You have a kiln where theinterior is a cube with an edge length of 30 cm. The walls of the kiln are made of an insulating refactory, and are 10 cm thick. The thermal conductivity of the refractory is .06 W/mK. The interior of the kiln is at a temperature of 1250 degrees C, and the kiln is surrounded by still air at 35 degres C. For these conditions:
a) Estimate the surface temperature of the vertical walls next to the still air in degrees C
b) Estimate the heat flux through the vertical walls in W/m^2
To estimate the surface temperature of the vertical walls next to the still air, we can use the concept of steady-state heat transfer through the kiln walls.
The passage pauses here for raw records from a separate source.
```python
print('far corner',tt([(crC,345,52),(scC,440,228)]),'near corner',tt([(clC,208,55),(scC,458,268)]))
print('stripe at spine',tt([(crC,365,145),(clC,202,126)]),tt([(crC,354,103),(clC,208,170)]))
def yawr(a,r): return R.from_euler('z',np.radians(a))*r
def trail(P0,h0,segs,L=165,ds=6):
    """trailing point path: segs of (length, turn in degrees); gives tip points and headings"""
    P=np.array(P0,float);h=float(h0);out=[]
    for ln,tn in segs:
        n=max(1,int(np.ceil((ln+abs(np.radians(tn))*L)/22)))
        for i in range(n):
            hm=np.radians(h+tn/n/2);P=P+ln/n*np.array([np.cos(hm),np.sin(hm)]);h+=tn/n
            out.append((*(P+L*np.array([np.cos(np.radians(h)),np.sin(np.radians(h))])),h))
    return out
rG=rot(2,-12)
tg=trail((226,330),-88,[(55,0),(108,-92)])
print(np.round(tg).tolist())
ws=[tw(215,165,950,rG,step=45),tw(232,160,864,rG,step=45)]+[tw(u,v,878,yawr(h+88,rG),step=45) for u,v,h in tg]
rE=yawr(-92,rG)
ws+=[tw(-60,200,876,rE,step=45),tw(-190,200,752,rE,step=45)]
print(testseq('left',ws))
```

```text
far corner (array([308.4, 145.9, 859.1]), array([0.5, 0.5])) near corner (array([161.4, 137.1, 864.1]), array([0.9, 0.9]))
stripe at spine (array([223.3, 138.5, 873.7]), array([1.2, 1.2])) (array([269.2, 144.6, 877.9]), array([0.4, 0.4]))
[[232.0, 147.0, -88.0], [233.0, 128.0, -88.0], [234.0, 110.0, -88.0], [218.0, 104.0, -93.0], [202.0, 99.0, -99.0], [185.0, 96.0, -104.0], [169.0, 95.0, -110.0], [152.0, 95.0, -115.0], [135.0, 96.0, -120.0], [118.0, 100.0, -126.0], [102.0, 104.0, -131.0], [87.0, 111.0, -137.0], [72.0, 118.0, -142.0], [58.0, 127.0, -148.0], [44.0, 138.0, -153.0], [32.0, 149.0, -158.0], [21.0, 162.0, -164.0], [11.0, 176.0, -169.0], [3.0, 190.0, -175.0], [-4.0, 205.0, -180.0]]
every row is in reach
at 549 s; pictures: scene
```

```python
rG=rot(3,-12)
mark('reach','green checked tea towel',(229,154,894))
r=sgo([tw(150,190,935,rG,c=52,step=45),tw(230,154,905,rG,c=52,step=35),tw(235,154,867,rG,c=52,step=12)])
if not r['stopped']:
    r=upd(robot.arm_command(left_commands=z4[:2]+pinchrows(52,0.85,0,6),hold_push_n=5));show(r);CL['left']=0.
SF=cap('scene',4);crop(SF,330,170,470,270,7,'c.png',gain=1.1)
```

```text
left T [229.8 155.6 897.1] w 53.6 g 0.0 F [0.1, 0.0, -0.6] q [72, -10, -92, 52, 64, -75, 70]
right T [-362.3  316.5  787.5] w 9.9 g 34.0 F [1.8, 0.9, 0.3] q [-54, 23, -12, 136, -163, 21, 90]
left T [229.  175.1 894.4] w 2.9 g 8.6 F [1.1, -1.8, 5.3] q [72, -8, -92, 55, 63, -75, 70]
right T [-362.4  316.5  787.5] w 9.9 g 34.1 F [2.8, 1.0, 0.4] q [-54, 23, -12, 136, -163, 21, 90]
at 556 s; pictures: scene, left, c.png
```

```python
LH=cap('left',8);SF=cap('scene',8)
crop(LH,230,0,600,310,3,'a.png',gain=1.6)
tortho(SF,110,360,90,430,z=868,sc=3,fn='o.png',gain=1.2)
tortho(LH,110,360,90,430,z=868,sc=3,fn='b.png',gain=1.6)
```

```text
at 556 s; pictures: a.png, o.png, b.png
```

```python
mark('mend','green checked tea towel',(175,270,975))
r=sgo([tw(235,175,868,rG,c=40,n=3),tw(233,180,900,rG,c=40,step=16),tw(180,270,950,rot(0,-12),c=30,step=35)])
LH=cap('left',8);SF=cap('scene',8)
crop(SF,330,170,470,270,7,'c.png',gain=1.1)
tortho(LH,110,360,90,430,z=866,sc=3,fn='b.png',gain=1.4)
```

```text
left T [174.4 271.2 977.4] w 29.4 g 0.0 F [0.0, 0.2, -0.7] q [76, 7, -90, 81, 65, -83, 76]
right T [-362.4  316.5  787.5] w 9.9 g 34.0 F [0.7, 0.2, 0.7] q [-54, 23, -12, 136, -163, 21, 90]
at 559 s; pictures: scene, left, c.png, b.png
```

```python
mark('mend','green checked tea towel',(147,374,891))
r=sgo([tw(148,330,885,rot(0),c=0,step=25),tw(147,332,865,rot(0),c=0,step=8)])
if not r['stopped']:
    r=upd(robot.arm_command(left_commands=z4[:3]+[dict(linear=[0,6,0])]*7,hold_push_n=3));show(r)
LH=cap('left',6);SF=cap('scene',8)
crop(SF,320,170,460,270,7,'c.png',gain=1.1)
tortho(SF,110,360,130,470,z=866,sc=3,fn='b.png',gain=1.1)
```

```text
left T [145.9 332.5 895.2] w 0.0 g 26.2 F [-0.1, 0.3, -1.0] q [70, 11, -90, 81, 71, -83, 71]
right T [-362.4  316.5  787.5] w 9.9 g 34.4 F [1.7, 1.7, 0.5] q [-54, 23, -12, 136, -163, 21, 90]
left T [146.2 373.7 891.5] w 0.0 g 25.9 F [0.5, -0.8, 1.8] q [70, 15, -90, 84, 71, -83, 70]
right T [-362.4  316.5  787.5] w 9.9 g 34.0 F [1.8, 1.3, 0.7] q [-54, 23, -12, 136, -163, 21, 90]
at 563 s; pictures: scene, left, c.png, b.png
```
The heat transfer equation in this case is:
Q = (k * A * ΔT) / d
Where:
- Q is the heat flux (W/m^2), which is the rate of heat transfer per unit area,
- k is the thermal conductivity of the refractory (0.06 W/mK),
- A is the surface area of the kiln walls (taking into account all four walls),
- ΔT is the temperature difference between the kiln interior and the still air outside the kiln, and
- d is the thickness of the kiln walls (10 cm).
a) To estimate the surface temperature of the vertical walls next to the still air, we need to find the temperature difference (ΔT) in degrees Celsius.
ΔT = T_interior - T_air
Where:
- T_interior is the temperature of the kiln interior, given as 1250 degrees Celsius,
- T_air is the temperature of the still air outside the kiln, given as 35 degrees Celsius.
ΔT = 1250 - 35 = 1215 degrees Celsius
Now, let's calculate the surface temperature (T_surface) using the rearranged heat transfer equation:
T_surface = (Q * d) / (k * A) + T_air
Since we don't know the heat flux (Q) or the surface temperature (T_surface) yet, we can leave them as variables for now.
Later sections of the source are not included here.